Economics
Promising signs
In my last post, August 30th, I noted signs of a possible stall in the economy (TSA throughput, very low real yields, high levels of uncertainty). Since then there are a number of indicators which show continued improvement and even some surprising strength. Chart #1Chart #1 shows an index of the prices of non-energy commodities. Prices have now rebounded to where they were prior to the onset of the Covid Crisis, and that is a strong indicator that the global economy is rebounding. To be sure, soaring prices could also be due to the inflationary impulse of monetary policy, as I also noted in my last post: by promising to keep rates at extremely low levels, the Fed is actively encouraging people to spend the money they have stockpiled, and in addition to borrow more. "Borrow and Buy" is the new Fed mantra, in my view, though you won’t hear it from many other sources—most people are worried that the Fed is pushing on a string and deflation hangs over our heads like a dark cloud….
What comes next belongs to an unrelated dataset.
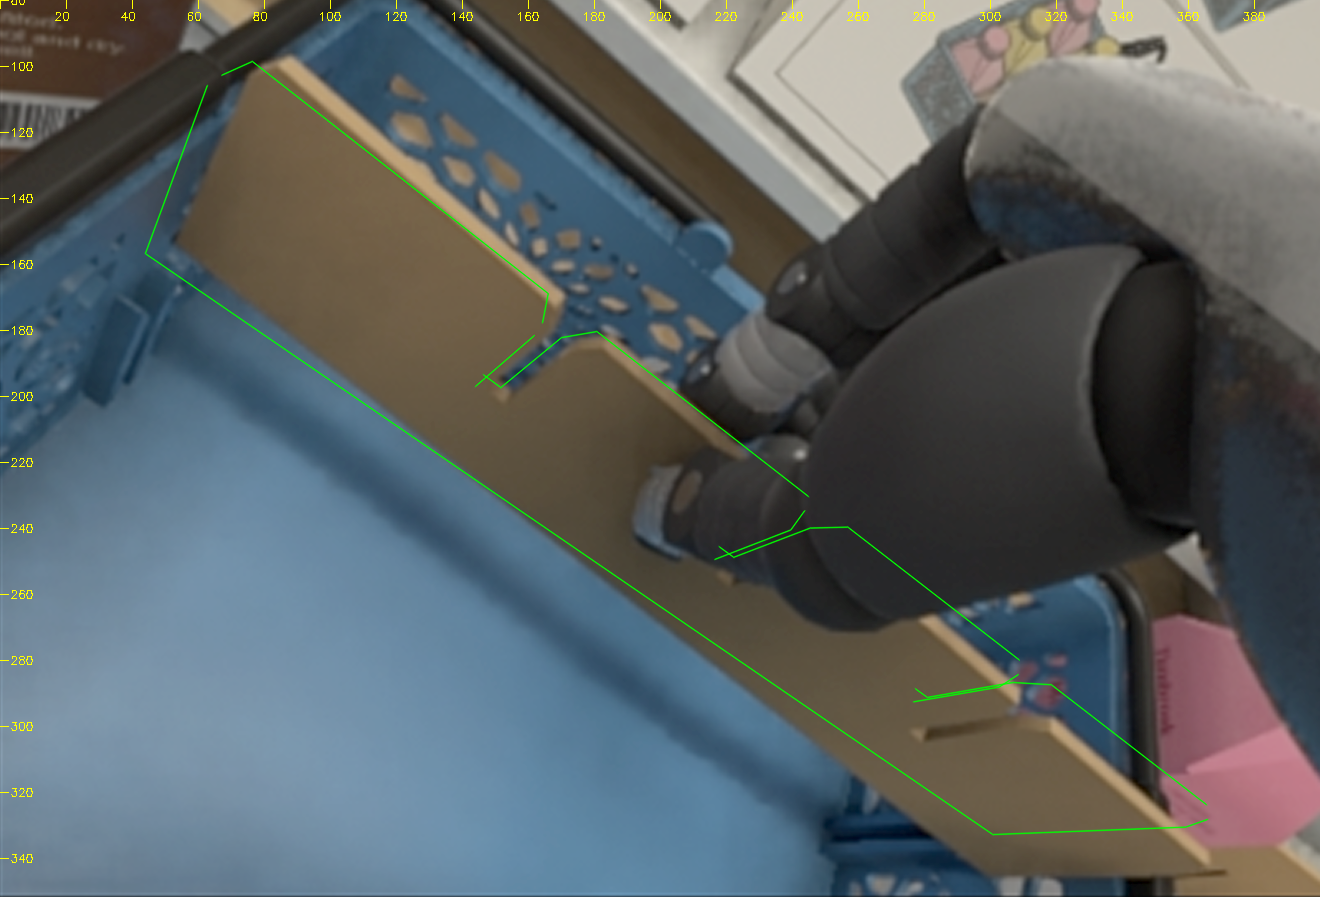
Small businesses were crushed by the lockdowns, and sentiment was in the dumps not too long ago. But as Chart #2 shows, small business optimism has rebounded strongly, and is now higher than it was at any time during the slow-growth Obama years. However, optimism is still substantially lower than it was two years ago.
Chart #3 adds some meat to the small business story. Here we see that hiring plans recently have soared to relatively high levels (blue line). Despite the small army of the unemployed looking for work (~13 million, as Chart #4 shows), businesses continue to report difficulties in filling positions with qualified workers (red line, Chart #3). There is a lot of activity going on behind the scenes—and the LA freeways are getting more congested.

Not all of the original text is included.